運命の相手1


美人は三日で飽きるけど、ブスは三日で慣れる…


ゆえに、美男も三日で飽きる…というか、顔のいい男程、付き合ってみても面白みもなく、無駄なすれ違い程度であっけなく終わりを告げる。

だからって不細工と肩を並べて歩くなんて御免だ。

どーせならきっとどこかにいるんだと信じて、顔のいい面白い男を捕まえてやろうじゃないかって、そう思って私は今を生きている―――――


そしてそんな事を思っているなんて、この会社には誰一人知る奴はいない。



定時間際、たまたまとった電話が私に最大の不幸を招くはめに。


「誰よ、この入稿チェックしたの!?」


電話を切るなり怒り沸騰、そう叫んだ。仕事のできない奴も嫌い。人間だから間違いはある。でも、こんなもんは二度、三度のチェックで防げることであって。

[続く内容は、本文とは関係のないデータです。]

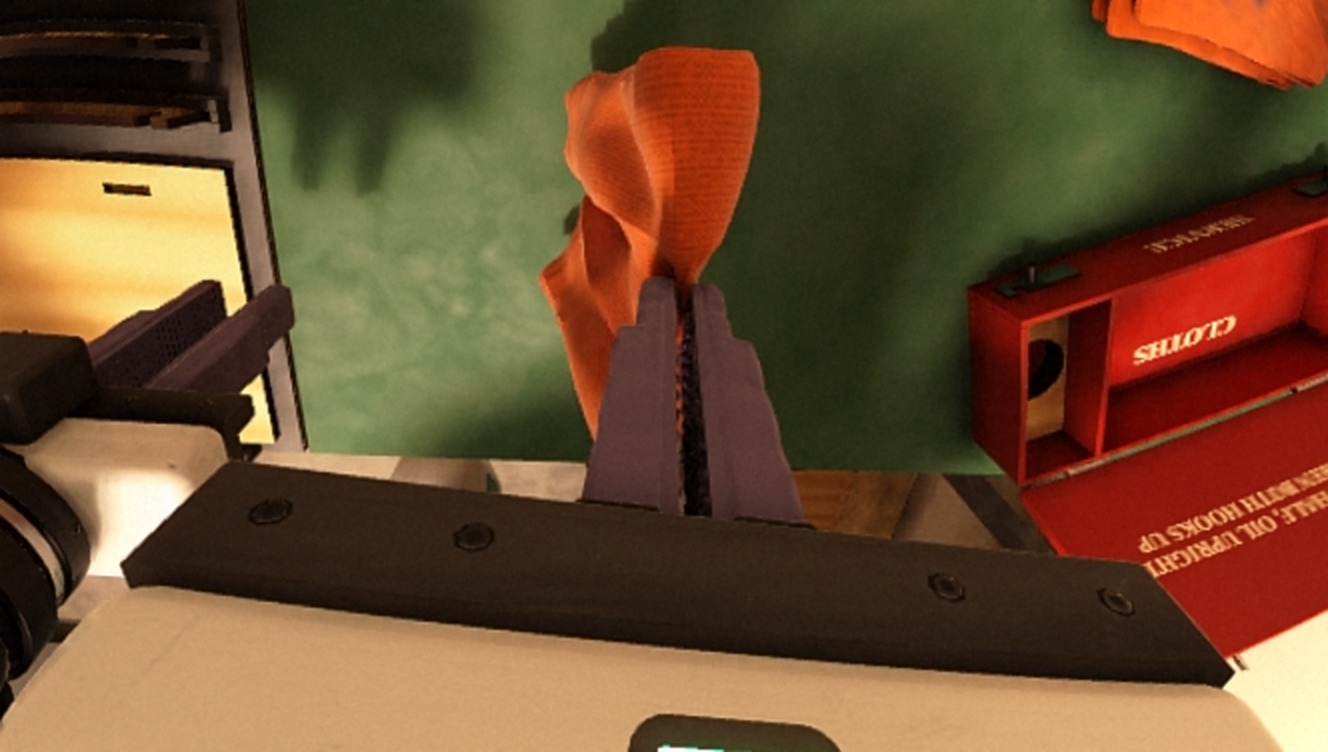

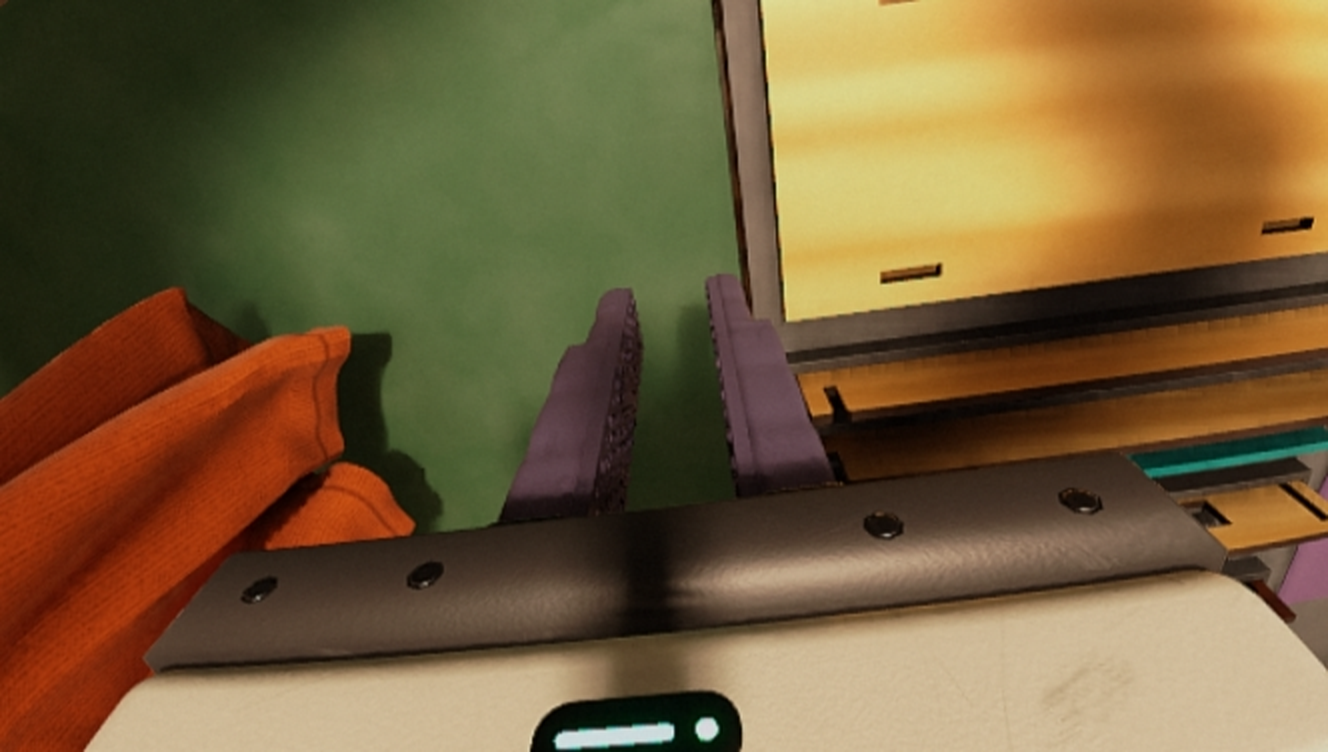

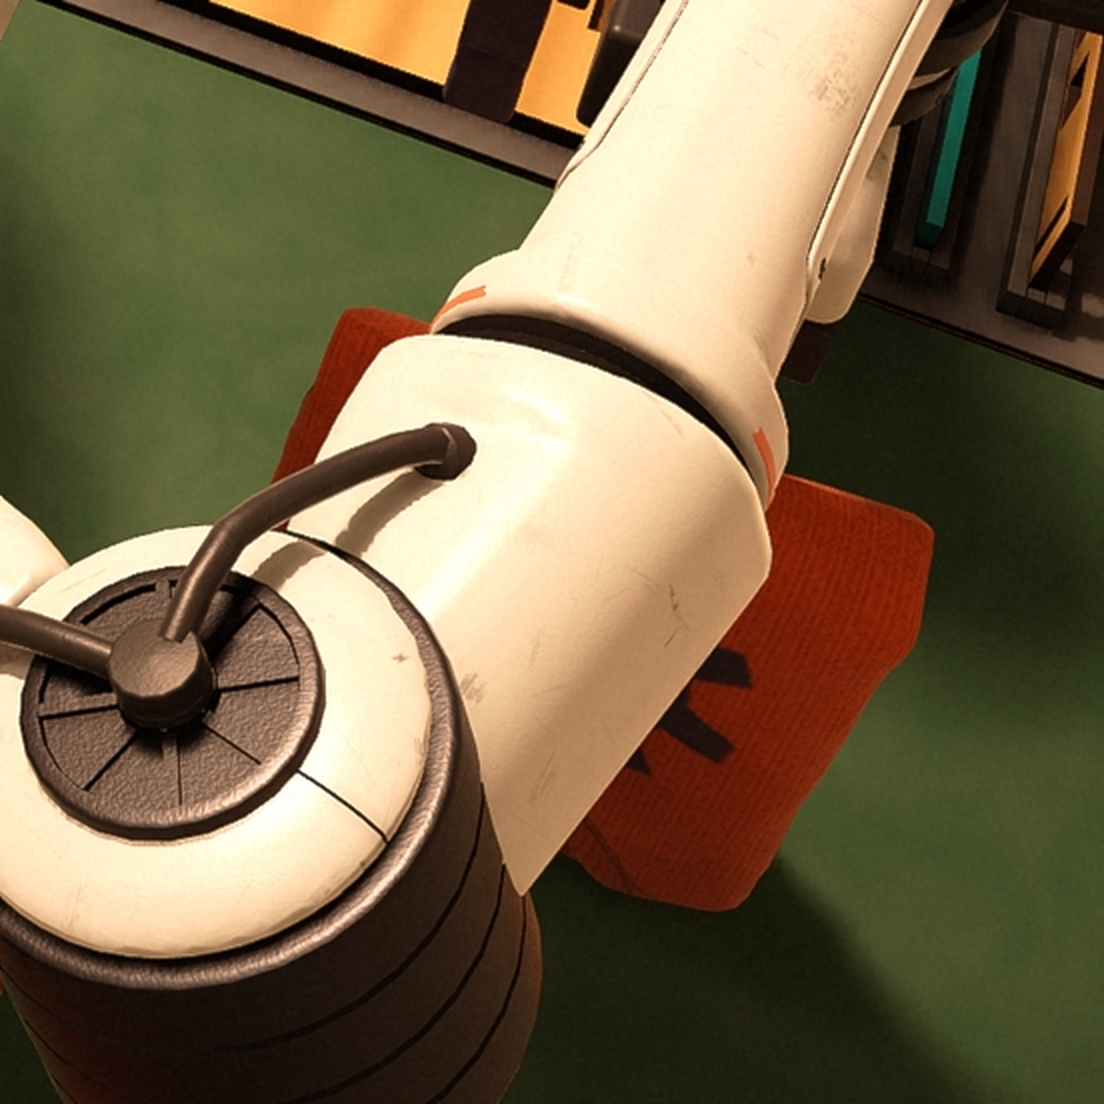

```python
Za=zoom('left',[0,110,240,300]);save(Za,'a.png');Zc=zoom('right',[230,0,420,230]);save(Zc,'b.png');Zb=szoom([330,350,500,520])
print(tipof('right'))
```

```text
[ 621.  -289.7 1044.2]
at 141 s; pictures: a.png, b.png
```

私のデスクの斜め前、冴えない丸眼鏡が「あ、僕です!」遠慮がちに手を挙げた。

お前かよポンコツ!やっぱりお前かよ!そうだと思ったから叫んでやったんだよ、気づけよ、ポンコツ!

目が合うと肩を竦めるそいつは、新人の八木。下の名前なんて忘れたけど、妙にガタイがよくて声は悪くない。でもいかんせん、その丸眼鏡とボサボサの黒髪で、到底イケメン枠には入らない。


「これ日にち間違ってるわよ!」


大切なイベントの日にちが全て間違っていて、これじゃ使い物にならない。


「うわ、マジですか!?す、すいませんっ、至急作り直します!」


ガバリと頭を下げる八木に、盛大な溜息。今日はクラブの創立パーティーで飲み放題で、最近たまに来るってめっちゃ男前なバーテンにも会えそうな日だったのに。

バーテンとの運命が遠ざかっていく。

飲み放題が遠ざかっていく。


「一人じゃ終わらないでしょ。」


充電満タンのUSBをスマホから外すと私はいつもつるんでるハルに、遅れるか行けないかのLINEをしてポンコツのデスクに回った。

そんな私を見つめて一言「すいません。」唇を噛み締める八木の謝罪を無視して羽織っていたカーディガンの袖を捲りあげた。